Stochastic Optimization Model for the Short-term Joint Operation of Photovoltaic Power and Hydropower Plants Based on Chance-constrained Programming

Abstract Integrating photovoltaic (PV) power into large-capacity hydropower plants is considered as an efficient and promising approach for large-scale PV power accommodation. To improve the guidelines for the optimal operation of large-scale hydro-PV hybrid systems, this paper proposes a practical coordination mode of a PV plant and a large-capacity hydropower plant based on the negotiation mechanism between the power generation company and the power grid. A chance-constrained programming (CCP) based stochastic optimization model is then presented to determine the short-term joint operation of a hydro-PV system, aiming at promoting renewable energy consumption.

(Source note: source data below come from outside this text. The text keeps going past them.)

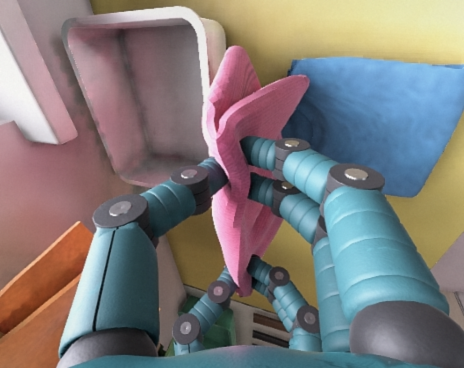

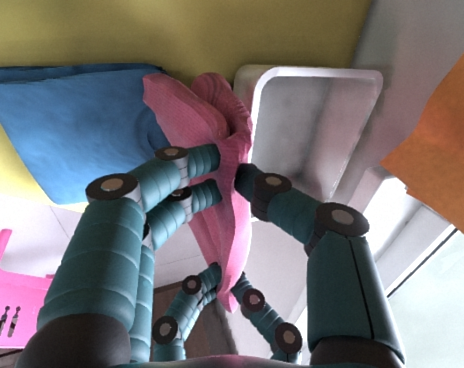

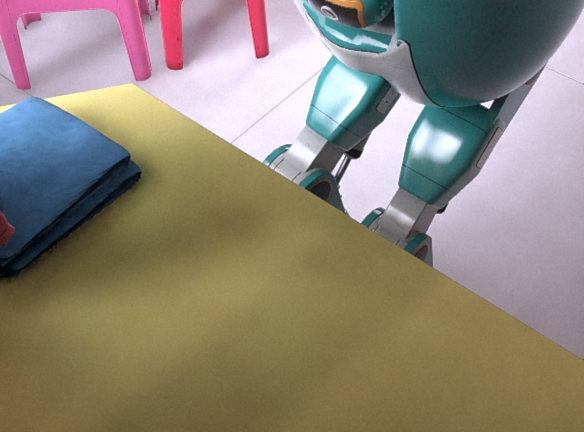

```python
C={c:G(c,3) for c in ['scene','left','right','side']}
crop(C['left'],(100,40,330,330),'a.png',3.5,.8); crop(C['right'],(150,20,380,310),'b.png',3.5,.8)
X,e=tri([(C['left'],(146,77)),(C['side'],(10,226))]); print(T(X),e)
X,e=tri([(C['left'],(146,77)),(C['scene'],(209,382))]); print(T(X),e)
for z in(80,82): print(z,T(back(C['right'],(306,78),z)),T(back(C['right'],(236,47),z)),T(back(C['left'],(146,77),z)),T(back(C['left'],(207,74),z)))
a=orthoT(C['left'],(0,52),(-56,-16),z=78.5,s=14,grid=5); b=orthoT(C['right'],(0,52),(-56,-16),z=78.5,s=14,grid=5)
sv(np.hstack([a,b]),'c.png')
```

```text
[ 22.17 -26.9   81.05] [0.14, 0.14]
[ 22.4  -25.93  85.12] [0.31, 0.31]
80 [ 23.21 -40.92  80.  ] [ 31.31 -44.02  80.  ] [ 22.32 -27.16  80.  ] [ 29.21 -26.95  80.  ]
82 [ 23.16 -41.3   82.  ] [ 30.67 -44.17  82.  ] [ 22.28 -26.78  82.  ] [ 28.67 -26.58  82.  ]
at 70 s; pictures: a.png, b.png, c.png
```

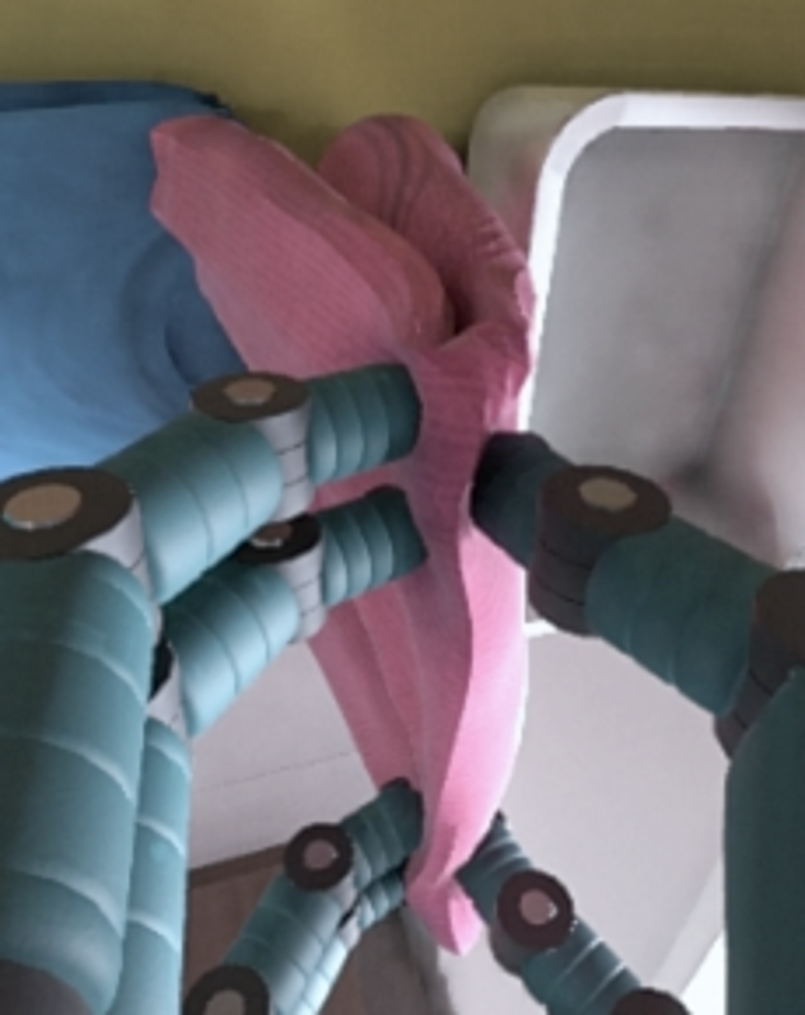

To improve the solution efficiency, several linearization approaches are proposed to convert the original model into a scenario-based mixed integer linear programming (MILP) problem. The real-world case studies demonstrate that the joint operation of the hydro-PV hybrid system can promote the consumption of renewable energy while making the actual total power output track the schedule submitted to the power grid. Moreover, the confidence level at which the power balance constraints can be met exceeds 90% in all weather conditions, far above the confidence level of less than 50% for the deterministic model, proving the stochastic model would be a better choice for the joint operation of a hydro-PV system.